Rugby School - where the game of Rugby was invented?
Rugby School in Warwickshire was founded in 1567, making it one of the oldest independent schools in Britain. Its alumni include a UK Prime Minister (Neville Chamberlain), as well as several bishops, poets and scientists.
But it is perhaps most famous for supposedly being the birthplace of Rugby football.
The school was founded as a provision in the will of Lawrence Sheriff - who supplied groceries to Queen Elizabeth I. Sheriff intended the school to be a free grammar school for the boys of Rugby and neighbouring Brownsover - where he had lived.
Up to 1667, the school remained in comparative obscurity. It was dogged by a series of lawsuits between descendants of Sheriff (who hoped to undermine the testator's intentions), and the masters and trustees (who hoped to implement them). In 1667, the final decision favoured the trust.

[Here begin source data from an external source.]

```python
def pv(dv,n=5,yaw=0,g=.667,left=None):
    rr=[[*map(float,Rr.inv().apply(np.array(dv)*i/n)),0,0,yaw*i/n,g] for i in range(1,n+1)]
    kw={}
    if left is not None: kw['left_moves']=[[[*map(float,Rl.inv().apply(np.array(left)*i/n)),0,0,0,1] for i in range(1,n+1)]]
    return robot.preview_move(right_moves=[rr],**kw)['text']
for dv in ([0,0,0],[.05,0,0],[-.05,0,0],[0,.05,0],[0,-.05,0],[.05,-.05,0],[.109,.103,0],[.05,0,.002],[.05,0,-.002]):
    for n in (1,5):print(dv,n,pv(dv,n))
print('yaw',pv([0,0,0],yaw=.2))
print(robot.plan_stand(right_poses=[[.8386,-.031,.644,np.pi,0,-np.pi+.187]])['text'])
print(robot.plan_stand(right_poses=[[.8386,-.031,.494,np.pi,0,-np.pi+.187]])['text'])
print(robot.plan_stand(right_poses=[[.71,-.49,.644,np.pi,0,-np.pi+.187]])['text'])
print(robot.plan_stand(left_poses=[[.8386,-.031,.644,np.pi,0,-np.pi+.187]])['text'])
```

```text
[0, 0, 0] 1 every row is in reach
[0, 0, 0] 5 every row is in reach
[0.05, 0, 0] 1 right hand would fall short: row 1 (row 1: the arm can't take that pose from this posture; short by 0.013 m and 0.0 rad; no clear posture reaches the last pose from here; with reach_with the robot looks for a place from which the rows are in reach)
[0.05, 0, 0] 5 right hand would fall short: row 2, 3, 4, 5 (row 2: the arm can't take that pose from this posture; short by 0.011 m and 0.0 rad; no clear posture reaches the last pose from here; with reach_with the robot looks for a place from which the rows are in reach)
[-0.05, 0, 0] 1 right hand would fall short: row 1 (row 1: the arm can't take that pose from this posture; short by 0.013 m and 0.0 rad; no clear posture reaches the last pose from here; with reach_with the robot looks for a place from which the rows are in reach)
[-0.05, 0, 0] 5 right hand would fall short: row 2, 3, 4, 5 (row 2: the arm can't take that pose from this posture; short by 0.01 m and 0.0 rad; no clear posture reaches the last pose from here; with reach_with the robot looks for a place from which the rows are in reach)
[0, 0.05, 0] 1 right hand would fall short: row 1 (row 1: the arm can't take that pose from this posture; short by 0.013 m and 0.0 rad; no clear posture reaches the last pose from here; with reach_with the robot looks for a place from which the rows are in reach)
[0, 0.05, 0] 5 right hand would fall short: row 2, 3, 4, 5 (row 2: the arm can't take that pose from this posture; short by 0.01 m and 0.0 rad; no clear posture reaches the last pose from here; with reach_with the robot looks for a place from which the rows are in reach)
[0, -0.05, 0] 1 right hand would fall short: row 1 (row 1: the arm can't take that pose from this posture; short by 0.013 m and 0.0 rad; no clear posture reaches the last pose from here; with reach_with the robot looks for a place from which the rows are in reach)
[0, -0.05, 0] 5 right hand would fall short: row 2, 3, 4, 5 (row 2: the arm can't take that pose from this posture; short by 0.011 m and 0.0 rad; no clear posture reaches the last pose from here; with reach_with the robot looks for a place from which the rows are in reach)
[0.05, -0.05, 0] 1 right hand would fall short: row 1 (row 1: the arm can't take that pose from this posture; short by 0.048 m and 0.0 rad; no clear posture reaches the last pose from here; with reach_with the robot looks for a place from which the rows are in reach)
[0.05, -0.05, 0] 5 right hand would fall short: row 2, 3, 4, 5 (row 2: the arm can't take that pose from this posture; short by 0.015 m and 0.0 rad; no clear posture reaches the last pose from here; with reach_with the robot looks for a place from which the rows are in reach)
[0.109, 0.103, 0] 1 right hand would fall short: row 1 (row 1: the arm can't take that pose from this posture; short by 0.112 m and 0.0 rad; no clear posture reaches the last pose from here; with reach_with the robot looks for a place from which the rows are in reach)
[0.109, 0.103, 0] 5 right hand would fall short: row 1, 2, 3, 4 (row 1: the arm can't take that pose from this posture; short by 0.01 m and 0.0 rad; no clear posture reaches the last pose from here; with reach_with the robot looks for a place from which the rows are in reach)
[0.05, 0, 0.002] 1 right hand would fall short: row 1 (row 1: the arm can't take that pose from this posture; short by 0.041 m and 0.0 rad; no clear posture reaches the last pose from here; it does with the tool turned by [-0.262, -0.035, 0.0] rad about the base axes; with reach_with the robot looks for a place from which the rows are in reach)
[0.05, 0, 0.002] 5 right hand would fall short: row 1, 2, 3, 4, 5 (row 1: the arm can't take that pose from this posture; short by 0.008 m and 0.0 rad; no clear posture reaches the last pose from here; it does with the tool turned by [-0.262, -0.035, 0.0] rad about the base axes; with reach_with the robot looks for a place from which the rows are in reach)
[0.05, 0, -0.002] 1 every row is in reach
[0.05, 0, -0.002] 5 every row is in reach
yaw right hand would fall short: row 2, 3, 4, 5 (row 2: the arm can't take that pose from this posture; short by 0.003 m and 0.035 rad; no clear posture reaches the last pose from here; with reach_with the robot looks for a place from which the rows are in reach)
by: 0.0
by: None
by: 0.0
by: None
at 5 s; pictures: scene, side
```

The game of Rugby is said to have originated at the school when, during a game of association football in 1823, pupil William Webb Ellis decided to pick up the ball and run with it. However, this may have been a myth. There were no set rules for football during the time, and most varieties of the game involved carrying the ball. Indeed, the story has just one source - Matthew Bloxam, who was a former pupil at Rugby, but not Webb Ellis' contemporary. In 1876 Bloxam quotes an unknown friend relating the story to him, in the school newspaper.
Richard Lindon, a boot and shoemaker who had premises across the street from the school, is, however, credited with the invention of the "oval" rugby ball, the rubber inflatable bladder and the brass hand pump.
Despite the unclear exact origins of the game of Rugby, the school is confirmed as the site where the first published set of rules for any code of football was established. In 1845, a committee of Rugby schoolboys wrote the "Laws of Football as Played at Rugby School."
Whatever the truth, it remains that the sport of rugby bears the name of the town (and school), and the Rugby World Cup is named the William Webb Ellis Trophy, after the game's supposed initiator. There are also two museums honouring the sport in Rugby - at the school itself, and in the town at the former maker of the original balls.